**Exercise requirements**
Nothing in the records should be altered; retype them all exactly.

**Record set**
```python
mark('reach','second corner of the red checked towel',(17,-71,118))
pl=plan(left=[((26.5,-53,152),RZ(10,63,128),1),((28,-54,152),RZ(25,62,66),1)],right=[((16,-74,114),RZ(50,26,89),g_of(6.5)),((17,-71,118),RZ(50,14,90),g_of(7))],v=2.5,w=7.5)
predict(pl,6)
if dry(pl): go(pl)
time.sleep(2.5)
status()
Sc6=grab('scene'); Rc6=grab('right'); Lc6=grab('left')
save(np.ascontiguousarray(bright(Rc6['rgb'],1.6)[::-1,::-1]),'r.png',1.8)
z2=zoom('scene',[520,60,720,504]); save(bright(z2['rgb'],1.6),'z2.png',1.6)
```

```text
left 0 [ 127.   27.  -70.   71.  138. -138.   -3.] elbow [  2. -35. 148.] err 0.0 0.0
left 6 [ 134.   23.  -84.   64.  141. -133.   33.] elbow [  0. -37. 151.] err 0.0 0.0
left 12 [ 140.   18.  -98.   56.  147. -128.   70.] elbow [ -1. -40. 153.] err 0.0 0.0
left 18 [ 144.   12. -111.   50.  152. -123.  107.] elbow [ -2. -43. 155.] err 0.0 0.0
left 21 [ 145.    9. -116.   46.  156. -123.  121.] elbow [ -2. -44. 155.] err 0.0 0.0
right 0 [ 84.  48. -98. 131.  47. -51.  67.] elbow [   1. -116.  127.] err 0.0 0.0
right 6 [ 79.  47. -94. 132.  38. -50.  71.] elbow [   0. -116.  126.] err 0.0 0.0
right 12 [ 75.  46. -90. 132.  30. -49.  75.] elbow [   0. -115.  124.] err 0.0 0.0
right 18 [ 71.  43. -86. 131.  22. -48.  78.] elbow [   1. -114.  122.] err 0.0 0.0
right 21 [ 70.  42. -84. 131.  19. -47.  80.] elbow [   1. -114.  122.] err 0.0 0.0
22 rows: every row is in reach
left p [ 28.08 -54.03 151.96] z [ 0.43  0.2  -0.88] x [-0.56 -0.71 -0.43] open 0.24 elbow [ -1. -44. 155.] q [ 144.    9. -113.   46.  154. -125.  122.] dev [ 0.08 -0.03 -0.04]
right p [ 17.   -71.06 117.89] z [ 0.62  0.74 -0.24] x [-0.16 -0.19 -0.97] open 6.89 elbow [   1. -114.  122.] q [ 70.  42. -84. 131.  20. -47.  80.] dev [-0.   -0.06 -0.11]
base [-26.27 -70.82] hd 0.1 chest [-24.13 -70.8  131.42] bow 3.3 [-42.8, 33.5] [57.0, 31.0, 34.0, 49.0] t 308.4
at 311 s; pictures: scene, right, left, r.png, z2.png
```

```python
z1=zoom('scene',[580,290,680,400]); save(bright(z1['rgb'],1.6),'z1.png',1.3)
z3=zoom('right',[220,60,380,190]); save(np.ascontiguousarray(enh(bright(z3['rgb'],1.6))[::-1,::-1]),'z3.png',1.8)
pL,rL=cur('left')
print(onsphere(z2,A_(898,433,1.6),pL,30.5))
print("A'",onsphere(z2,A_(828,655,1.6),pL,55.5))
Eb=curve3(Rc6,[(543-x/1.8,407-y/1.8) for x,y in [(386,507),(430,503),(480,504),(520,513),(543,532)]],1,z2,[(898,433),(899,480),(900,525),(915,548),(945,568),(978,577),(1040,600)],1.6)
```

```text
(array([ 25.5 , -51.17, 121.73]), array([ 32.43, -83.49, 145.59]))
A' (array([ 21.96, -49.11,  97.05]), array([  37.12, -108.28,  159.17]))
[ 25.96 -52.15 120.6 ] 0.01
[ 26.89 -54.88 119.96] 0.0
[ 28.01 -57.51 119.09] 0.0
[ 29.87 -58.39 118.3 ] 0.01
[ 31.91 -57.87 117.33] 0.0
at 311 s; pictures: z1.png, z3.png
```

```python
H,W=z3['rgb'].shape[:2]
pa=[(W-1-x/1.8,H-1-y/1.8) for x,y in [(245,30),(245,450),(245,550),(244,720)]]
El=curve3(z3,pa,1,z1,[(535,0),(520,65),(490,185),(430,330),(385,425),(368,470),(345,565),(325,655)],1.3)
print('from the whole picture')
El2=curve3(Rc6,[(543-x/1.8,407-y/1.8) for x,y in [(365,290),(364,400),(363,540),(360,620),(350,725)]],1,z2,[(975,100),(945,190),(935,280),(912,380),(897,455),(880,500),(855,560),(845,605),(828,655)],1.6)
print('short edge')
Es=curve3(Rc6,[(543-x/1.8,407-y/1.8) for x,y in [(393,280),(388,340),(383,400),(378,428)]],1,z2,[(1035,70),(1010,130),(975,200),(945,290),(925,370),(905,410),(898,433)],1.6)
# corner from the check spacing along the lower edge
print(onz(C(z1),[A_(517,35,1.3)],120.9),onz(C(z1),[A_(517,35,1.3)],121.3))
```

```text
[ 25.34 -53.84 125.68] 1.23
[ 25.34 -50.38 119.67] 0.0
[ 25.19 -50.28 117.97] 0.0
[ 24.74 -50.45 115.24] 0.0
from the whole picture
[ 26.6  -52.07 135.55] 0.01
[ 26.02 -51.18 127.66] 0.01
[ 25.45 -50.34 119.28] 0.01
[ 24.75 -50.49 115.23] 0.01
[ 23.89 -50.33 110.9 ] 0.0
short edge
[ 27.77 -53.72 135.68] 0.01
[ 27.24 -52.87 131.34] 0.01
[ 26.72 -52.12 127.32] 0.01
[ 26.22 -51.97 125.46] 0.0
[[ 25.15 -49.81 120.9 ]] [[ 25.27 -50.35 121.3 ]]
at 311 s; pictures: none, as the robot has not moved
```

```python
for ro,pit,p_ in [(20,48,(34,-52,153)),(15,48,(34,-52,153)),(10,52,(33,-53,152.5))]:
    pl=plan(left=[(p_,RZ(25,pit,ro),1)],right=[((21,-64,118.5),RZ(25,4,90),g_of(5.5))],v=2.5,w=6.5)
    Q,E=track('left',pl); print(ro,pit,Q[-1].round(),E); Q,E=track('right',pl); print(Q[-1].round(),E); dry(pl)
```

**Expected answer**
```python
mark('reach','second corner of the red checked towel',(17,-71,118))
pl=plan(left=[((26.5,-53,152),RZ(10,63,128),1),((28,-54,152),RZ(25,62,66),1)],right=[((16,-74,114),RZ(50,26,89),g_of(6.5)),((17,-71,118),RZ(50,14,90),g_of(7))],v=2.5,w=7.5)
predict(pl,6)
if dry(pl): go(pl)
time.sleep(2.5)
status()
Sc6=grab('scene'); Rc6=grab('right'); Lc6=grab('left')
save(np.ascontiguousarray(bright(Rc6['rgb'],1.6)[::-1,::-1]),'r.png',1.8)
z2=zoom('scene',[520,60,720,504]); save(bright(z2['rgb'],1.6),'z2.png',1.6)
```

```text
left 0 [ 127.   27.  -70.   71.  138. -138.   -3.] elbow [  2. -35. 148.] err 0.0 0.0
left 6 [ 134.   23.  -84.   64.  141. -133.   33.] elbow [  0. -37. 151.] err 0.0 0.0
left 12 [ 140.   18.  -98.   56.  147. -128.   70.] elbow [ -1. -40. 153.] err 0.0 0.0
left 18 [ 144.   12. -111.   50.  152. -123.  107.] elbow [ -2. -43. 155.] err 0.0 0.0
left 21 [ 145.    9. -116.   46.  156. -123.  121.] elbow [ -2. -44. 155.] err 0.0 0.0
right 0 [ 84.  48. -98. 131.  47. -51.  67.] elbow [   1. -116.  127.] err 0.0 0.0
right 6 [ 79.  47. -94. 132.  38. -50.  71.] elbow [   0. -116.  126.] err 0.0 0.0
right 12 [ 75.  46. -90. 132.  30. -49.  75.] elbow [   0. -115.  124.] err 0.0 0.0
right 18 [ 71.  43. -86. 131.  22. -48.  78.] elbow [   1. -114.  122.] err 0.0 0.0
right 21 [ 70.  42. -84. 131.  19. -47.  80.] elbow [   1. -114.  122.] err 0.0 0.0
22 rows: every row is in reach
left p [ 28.08 -54.03 151.96] z [ 0.43  0.2  -0.88] x [-0.56 -0.71 -0.43] open 0.24 elbow [ -1. -44. 155.] q [ 144.    9. -113.   46.  154. -125.  122.] dev [ 0.08 -0.03 -0.04]
right p [ 17.   -71.06 117.89] z [ 0.62  0.74 -0.24] x [-0.16 -0.19 -0.97] open 6.89 elbow [   1. -114.  122.] q [ 70.  42. -84. 131.  20. -47.  80.] dev [-0.   -0.06 -0.11]
base [-26.27 -70.82] hd 0.1 chest [-24.13 -70.8  131.42] bow 3.3 [-42.8, 33.5] [57.0, 31.0, 34.0, 49.0] t 308.4
at 311 s; pictures: scene, right, left, r.png, z2.png
```

```python
z1=zoom('scene',[580,290,680,400]); save(bright(z1['rgb'],1.6),'z1.png',1.3)
z3=zoom('right',[220,60,380,190]); save(np.ascontiguousarray(enh(bright(z3['rgb'],1.6))[::-1,::-1]),'z3.png',1.8)
pL,rL=cur('left')
print(onsphere(z2,A_(898,433,1.6),pL,30.5))
print("A'",onsphere(z2,A_(828,655,1.6),pL,55.5))
Eb=curve3(Rc6,[(543-x/1.8,407-y/1.8) for x,y in [(386,507),(430,503),(480,504),(520,513),(543,532)]],1,z2,[(898,433),(899,480),(900,525),(915,548),(945,568),(978,577),(1040,600)],1.6)
```

```text
(array([ 25.5 , -51.17, 121.73]), array([ 32.43, -83.49, 145.59]))
A' (array([ 21.96, -49.11,  97.05]), array([  37.12, -108.28,  159.17]))
[ 25.96 -52.15 120.6 ] 0.01
[ 26.89 -54.88 119.96] 0.0
[ 28.01 -57.51 119.09] 0.0
[ 29.87 -58.39 118.3 ] 0.01
[ 31.91 -57.87 117.33] 0.0
at 311 s; pictures: z1.png, z3.png
```

```python
H,W=z3['rgb'].shape[:2]
pa=[(W-1-x/1.8,H-1-y/1.8) for x,y in [(245,30),(245,450),(245,550),(244,720)]]
El=curve3(z3,pa,1,z1,[(535,0),(520,65),(490,185),(430,330),(385,425),(368,470),(345,565),(325,655)],1.3)
print('from the whole picture')
El2=curve3(Rc6,[(543-x/1.8,407-y/1.8) for x,y in [(365,290),(364,400),(363,540),(360,620),(350,725)]],1,z2,[(975,100),(945,190),(935,280),(912,380),(897,455),(880,500),(855,560),(845,605),(828,655)],1.6)
print('short edge')
Es=curve3(Rc6,[(543-x/1.8,407-y/1.8) for x,y in [(393,280),(388,340),(383,400),(378,428)]],1,z2,[(1035,70),(1010,130),(975,200),(945,290),(925,370),(905,410),(898,433)],1.6)
# corner from the check spacing along the lower edge
print(onz(C(z1),[A_(517,35,1.3)],120.9),onz(C(z1),[A_(517,35,1.3)],121.3))
```

```text
[ 25.34 -53.84 125.68] 1.23
[ 25.34 -50.38 119.67] 0.0
[ 25.19 -50.28 117.97] 0.0
[ 24.74 -50.45 115.24] 0.0
from the whole picture
[ 26.6  -52.07 135.55] 0.01
[ 26.02 -51.18 127.66] 0.01
[ 25.45 -50.34 119.28] 0.01
[ 24.75 -50.49 115.23] 0.01
[ 23.89 -50.33 110.9 ] 0.0
short edge
[ 27.77 -53.72 135.68] 0.01
[ 27.24 -52.87 131.34] 0.01
[ 26.72 -52.12 127.32] 0.01
[ 26.22 -51.97 125.46] 0.0
[[ 25.15 -49.81 120.9 ]] [[ 25.27 -50.35 121.3 ]]
at 311 s; pictures: none, as the robot has not moved
```

```python
for ro,pit,p_ in [(20,48,(34,-52,153)),(15,48,(34,-52,153)),(10,52,(33,-53,152.5))]:
    pl=plan(left=[(p_,RZ(25,pit,ro),1)],right=[((21,-64,118.5),RZ(25,4,90),g_of(5.5))],v=2.5,w=6.5)
    Q,E=track('left',pl); print(ro,pit,Q[-1].round(),E); Q,E=track('right',pl); print(Q[-1].round(),E); dry(pl)
```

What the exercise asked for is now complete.